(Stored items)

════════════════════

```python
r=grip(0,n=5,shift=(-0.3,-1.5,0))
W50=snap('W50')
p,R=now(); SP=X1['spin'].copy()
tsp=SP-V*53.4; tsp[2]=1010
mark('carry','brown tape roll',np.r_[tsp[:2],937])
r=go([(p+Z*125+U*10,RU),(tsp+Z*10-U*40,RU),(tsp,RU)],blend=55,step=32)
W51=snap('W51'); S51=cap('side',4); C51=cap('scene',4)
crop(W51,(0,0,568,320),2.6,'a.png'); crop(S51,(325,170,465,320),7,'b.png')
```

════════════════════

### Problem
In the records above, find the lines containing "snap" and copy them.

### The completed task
W50=snap('W50')
W51=snap('W51'); S51=cap('side',4); C51=cap('scene',4)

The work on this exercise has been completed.